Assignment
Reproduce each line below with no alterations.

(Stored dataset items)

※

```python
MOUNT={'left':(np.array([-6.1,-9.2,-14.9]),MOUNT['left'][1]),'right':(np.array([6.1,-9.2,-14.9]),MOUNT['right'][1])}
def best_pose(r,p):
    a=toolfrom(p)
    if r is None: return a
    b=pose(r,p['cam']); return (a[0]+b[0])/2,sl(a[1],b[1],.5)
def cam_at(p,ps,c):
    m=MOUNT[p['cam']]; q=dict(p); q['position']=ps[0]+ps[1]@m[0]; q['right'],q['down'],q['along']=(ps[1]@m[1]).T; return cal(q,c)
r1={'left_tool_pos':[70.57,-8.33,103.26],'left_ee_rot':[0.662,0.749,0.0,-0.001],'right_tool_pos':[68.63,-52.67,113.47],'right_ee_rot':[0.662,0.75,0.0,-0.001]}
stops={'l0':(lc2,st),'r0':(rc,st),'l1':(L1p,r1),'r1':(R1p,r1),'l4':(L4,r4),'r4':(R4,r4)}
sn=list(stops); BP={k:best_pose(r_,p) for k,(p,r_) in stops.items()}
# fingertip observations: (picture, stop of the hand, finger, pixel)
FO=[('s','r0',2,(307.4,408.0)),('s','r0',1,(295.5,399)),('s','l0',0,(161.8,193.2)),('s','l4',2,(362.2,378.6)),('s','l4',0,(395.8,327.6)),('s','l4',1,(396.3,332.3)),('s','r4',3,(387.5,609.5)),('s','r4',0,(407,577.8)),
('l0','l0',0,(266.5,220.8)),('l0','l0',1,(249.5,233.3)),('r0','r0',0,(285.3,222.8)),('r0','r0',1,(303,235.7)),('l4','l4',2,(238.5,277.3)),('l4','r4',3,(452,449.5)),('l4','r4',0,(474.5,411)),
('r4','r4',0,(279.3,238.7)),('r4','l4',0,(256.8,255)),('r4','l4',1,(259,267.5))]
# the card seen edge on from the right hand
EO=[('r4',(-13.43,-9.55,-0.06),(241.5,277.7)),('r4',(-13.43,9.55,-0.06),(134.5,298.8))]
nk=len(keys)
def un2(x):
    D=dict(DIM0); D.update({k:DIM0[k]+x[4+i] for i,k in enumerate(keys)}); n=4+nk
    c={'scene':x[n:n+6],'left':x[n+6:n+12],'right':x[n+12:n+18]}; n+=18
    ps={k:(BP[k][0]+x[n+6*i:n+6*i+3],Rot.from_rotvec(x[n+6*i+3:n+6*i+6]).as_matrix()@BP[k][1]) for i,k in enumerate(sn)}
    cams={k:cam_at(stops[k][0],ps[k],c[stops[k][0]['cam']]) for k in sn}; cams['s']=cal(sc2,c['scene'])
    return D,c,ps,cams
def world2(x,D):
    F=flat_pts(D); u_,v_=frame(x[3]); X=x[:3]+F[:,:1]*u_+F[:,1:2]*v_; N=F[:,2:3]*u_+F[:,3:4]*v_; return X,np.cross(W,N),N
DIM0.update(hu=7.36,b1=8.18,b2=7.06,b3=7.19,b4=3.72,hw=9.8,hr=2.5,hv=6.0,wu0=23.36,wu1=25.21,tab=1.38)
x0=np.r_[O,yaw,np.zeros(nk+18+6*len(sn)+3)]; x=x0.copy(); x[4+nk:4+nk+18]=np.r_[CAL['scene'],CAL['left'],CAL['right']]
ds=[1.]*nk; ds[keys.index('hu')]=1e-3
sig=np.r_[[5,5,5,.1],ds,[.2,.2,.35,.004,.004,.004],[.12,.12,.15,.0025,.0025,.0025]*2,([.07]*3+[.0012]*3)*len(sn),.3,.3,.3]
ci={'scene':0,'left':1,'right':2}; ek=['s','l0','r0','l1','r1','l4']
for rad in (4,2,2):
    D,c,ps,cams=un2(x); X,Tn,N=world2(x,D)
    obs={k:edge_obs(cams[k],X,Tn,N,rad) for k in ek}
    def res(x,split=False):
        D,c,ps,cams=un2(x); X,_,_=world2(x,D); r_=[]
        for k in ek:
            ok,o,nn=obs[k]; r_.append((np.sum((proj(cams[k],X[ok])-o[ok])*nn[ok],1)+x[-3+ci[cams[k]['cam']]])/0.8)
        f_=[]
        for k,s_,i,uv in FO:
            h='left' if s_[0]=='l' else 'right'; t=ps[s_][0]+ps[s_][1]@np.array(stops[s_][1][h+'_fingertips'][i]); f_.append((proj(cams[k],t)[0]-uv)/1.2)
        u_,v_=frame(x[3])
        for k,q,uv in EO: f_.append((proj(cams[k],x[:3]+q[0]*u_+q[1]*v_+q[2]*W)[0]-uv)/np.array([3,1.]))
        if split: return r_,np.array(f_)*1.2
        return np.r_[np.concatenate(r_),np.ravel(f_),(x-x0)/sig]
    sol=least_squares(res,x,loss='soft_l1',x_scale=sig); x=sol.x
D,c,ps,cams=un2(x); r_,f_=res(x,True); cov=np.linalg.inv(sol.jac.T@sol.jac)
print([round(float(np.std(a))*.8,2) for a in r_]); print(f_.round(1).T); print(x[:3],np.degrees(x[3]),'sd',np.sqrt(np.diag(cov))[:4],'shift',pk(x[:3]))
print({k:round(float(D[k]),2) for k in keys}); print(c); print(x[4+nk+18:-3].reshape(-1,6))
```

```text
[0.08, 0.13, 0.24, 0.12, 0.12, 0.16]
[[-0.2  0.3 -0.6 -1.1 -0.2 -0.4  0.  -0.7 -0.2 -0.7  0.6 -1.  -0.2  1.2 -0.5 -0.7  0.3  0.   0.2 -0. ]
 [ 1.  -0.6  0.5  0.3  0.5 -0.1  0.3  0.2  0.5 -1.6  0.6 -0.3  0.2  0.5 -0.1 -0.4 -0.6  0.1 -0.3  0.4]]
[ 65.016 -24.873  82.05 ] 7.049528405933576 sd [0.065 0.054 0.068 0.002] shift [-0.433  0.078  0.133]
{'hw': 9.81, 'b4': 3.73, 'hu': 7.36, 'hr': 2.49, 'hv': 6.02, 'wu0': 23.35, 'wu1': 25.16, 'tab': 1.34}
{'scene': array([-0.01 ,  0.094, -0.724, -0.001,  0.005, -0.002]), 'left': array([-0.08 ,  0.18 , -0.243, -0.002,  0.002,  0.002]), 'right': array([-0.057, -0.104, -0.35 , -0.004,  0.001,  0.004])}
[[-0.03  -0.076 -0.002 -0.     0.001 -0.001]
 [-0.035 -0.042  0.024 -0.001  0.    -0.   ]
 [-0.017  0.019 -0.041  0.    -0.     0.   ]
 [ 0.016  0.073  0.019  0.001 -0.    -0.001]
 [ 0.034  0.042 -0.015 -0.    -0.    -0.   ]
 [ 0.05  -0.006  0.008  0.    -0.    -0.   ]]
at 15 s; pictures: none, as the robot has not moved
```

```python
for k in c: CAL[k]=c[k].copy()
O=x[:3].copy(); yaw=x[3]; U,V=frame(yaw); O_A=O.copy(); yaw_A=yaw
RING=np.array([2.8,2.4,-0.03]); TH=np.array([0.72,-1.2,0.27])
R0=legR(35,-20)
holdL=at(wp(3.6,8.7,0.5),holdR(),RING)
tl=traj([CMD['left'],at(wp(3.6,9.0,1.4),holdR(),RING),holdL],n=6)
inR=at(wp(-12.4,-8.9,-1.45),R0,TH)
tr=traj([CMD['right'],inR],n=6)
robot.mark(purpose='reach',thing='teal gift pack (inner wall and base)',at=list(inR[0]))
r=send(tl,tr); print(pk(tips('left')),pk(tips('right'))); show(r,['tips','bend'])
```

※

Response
```python
MOUNT={'left':(np.array([-6.1,-9.2,-14.9]),MOUNT['left'][1]),'right':(np.array([6.1,-9.2,-14.9]),MOUNT['right'][1])}
def best_pose(r,p):
    a=toolfrom(p)
    if r is None: return a
    b=pose(r,p['cam']); return (a[0]+b[0])/2,sl(a[1],b[1],.5)
def cam_at(p,ps,c):
    m=MOUNT[p['cam']]; q=dict(p); q['position']=ps[0]+ps[1]@m[0]; q['right'],q['down'],q['along']=(ps[1]@m[1]).T; return cal(q,c)
r1={'left_tool_pos':[70.57,-8.33,103.26],'left_ee_rot':[0.662,0.749,0.0,-0.001],'right_tool_pos':[68.63,-52.67,113.47],'right_ee_rot':[0.662,0.75,0.0,-0.001]}
stops={'l0':(lc2,st),'r0':(rc,st),'l1':(L1p,r1),'r1':(R1p,r1),'l4':(L4,r4),'r4':(R4,r4)}
sn=list(stops); BP={k:best_pose(r_,p) for k,(p,r_) in stops.items()}
# fingertip observations: (picture, stop of the hand, finger, pixel)
FO=[('s','r0',2,(307.4,408.0)),('s','r0',1,(295.5,399)),('s','l0',0,(161.8,193.2)),('s','l4',2,(362.2,378.6)),('s','l4',0,(395.8,327.6)),('s','l4',1,(396.3,332.3)),('s','r4',3,(387.5,609.5)),('s','r4',0,(407,577.8)),
('l0','l0',0,(266.5,220.8)),('l0','l0',1,(249.5,233.3)),('r0','r0',0,(285.3,222.8)),('r0','r0',1,(303,235.7)),('l4','l4',2,(238.5,277.3)),('l4','r4',3,(452,449.5)),('l4','r4',0,(474.5,411)),
('r4','r4',0,(279.3,238.7)),('r4','l4',0,(256.8,255)),('r4','l4',1,(259,267.5))]
# the card seen edge on from the right hand
EO=[('r4',(-13.43,-9.55,-0.06),(241.5,277.7)),('r4',(-13.43,9.55,-0.06),(134.5,298.8))]
nk=len(keys)
def un2(x):
    D=dict(DIM0); D.update({k:DIM0[k]+x[4+i] for i,k in enumerate(keys)}); n=4+nk
    c={'scene':x[n:n+6],'left':x[n+6:n+12],'right':x[n+12:n+18]}; n+=18
    ps={k:(BP[k][0]+x[n+6*i:n+6*i+3],Rot.from_rotvec(x[n+6*i+3:n+6*i+6]).as_matrix()@BP[k][1]) for i,k in enumerate(sn)}
    cams={k:cam_at(stops[k][0],ps[k],c[stops[k][0]['cam']]) for k in sn}; cams['s']=cal(sc2,c['scene'])
    return D,c,ps,cams
def world2(x,D):
    F=flat_pts(D); u_,v_=frame(x[3]); X=x[:3]+F[:,:1]*u_+F[:,1:2]*v_; N=F[:,2:3]*u_+F[:,3:4]*v_; return X,np.cross(W,N),N
DIM0.update(hu=7.36,b1=8.18,b2=7.06,b3=7.19,b4=3.72,hw=9.8,hr=2.5,hv=6.0,wu0=23.36,wu1=25.21,tab=1.38)
x0=np.r_[O,yaw,np.zeros(nk+18+6*len(sn)+3)]; x=x0.copy(); x[4+nk:4+nk+18]=np.r_[CAL['scene'],CAL['left'],CAL['right']]
ds=[1.]*nk; ds[keys.index('hu')]=1e-3
sig=np.r_[[5,5,5,.1],ds,[.2,.2,.35,.004,.004,.004],[.12,.12,.15,.0025,.0025,.0025]*2,([.07]*3+[.0012]*3)*len(sn),.3,.3,.3]
ci={'scene':0,'left':1,'right':2}; ek=['s','l0','r0','l1','r1','l4']
for rad in (4,2,2):
    D,c,ps,cams=un2(x); X,Tn,N=world2(x,D)
    obs={k:edge_obs(cams[k],X,Tn,N,rad) for k in ek}
    def res(x,split=False):
        D,c,ps,cams=un2(x); X,_,_=world2(x,D); r_=[]
        for k in ek:
            ok,o,nn=obs[k]; r_.append((np.sum((proj(cams[k],X[ok])-o[ok])*nn[ok],1)+x[-3+ci[cams[k]['cam']]])/0.8)
        f_=[]
        for k,s_,i,uv in FO:
            h='left' if s_[0]=='l' else 'right'; t=ps[s_][0]+ps[s_][1]@np.array(stops[s_][1][h+'_fingertips'][i]); f_.append((proj(cams[k],t)[0]-uv)/1.2)
        u_,v_=frame(x[3])
        for k,q,uv in EO: f_.append((proj(cams[k],x[:3]+q[0]*u_+q[1]*v_+q[2]*W)[0]-uv)/np.array([3,1.]))
        if split: return r_,np.array(f_)*1.2
        return np.r_[np.concatenate(r_),np.ravel(f_),(x-x0)/sig]
    sol=least_squares(res,x,loss='soft_l1',x_scale=sig); x=sol.x
D,c,ps,cams=un2(x); r_,f_=res(x,True); cov=np.linalg.inv(sol.jac.T@sol.jac)
print([round(float(np.std(a))*.8,2) for a in r_]); print(f_.round(1).T); print(x[:3],np.degrees(x[3]),'sd',np.sqrt(np.diag(cov))[:4],'shift',pk(x[:3]))
print({k:round(float(D[k]),2) for k in keys}); print(c); print(x[4+nk+18:-3].reshape(-1,6))
```

```text
[0.08, 0.13, 0.24, 0.12, 0.12, 0.16]
[[-0.2  0.3 -0.6 -1.1 -0.2 -0.4  0.  -0.7 -0.2 -0.7  0.6 -1.  -0.2  1.2 -0.5 -0.7  0.3  0.   0.2 -0. ]
 [ 1.  -0.6  0.5  0.3  0.5 -0.1  0.3  0.2  0.5 -1.6  0.6 -0.3  0.2  0.5 -0.1 -0.4 -0.6  0.1 -0.3  0.4]]
[ 65.016 -24.873  82.05 ] 7.049528405933576 sd [0.065 0.054 0.068 0.002] shift [-0.433  0.078  0.133]
{'hw': 9.81, 'b4': 3.73, 'hu': 7.36, 'hr': 2.49, 'hv': 6.02, 'wu0': 23.35, 'wu1': 25.16, 'tab': 1.34}
{'scene': array([-0.01 ,  0.094, -0.724, -0.001,  0.005, -0.002]), 'left': array([-0.08 ,  0.18 , -0.243, -0.002,  0.002,  0.002]), 'right': array([-0.057, -0.104, -0.35 , -0.004,  0.001,  0.004])}
[[-0.03  -0.076 -0.002 -0.     0.001 -0.001]
 [-0.035 -0.042  0.024 -0.001  0.    -0.   ]
 [-0.017  0.019 -0.041  0.    -0.     0.   ]
 [ 0.016  0.073  0.019  0.001 -0.    -0.001]
 [ 0.034  0.042 -0.015 -0.    -0.    -0.   ]
 [ 0.05  -0.006  0.008  0.    -0.    -0.   ]]
at 15 s; pictures: none, as the robot has not moved
```

```python
for k in c: CAL[k]=c[k].copy()
O=x[:3].copy(); yaw=x[3]; U,V=frame(yaw); O_A=O.copy(); yaw_A=yaw
RING=np.array([2.8,2.4,-0.03]); TH=np.array([0.72,-1.2,0.27])
R0=legR(35,-20)
holdL=at(wp(3.6,8.7,0.5),holdR(),RING)
tl=traj([CMD['left'],at(wp(3.6,9.0,1.4),holdR(),RING),holdL],n=6)
inR=at(wp(-12.4,-8.9,-1.45),R0,TH)
tr=traj([CMD['right'],inR],n=6)
robot.mark(purpose='reach',thing='teal gift pack (inner wall and base)',at=list(inR[0]))
r=send(tl,tr); print(pk(tips('left')),pk(tips('right'))); show(r,['tips','bend'])
```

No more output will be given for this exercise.